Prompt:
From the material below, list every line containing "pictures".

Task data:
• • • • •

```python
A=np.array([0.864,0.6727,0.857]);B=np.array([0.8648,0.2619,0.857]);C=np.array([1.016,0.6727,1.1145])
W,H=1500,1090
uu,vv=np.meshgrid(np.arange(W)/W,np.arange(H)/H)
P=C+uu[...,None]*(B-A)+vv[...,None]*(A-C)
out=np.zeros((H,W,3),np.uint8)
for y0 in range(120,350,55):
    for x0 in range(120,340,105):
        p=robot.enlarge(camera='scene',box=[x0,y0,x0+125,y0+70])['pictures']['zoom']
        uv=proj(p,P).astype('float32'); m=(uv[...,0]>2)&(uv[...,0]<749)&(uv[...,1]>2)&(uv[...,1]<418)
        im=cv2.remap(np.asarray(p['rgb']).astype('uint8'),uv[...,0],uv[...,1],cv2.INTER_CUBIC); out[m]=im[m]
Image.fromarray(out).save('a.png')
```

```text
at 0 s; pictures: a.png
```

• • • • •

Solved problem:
        p=robot.enlarge(camera='scene',box=[x0,y0,x0+125,y0+70])['pictures']['zoom']
at 0 s; pictures: a.png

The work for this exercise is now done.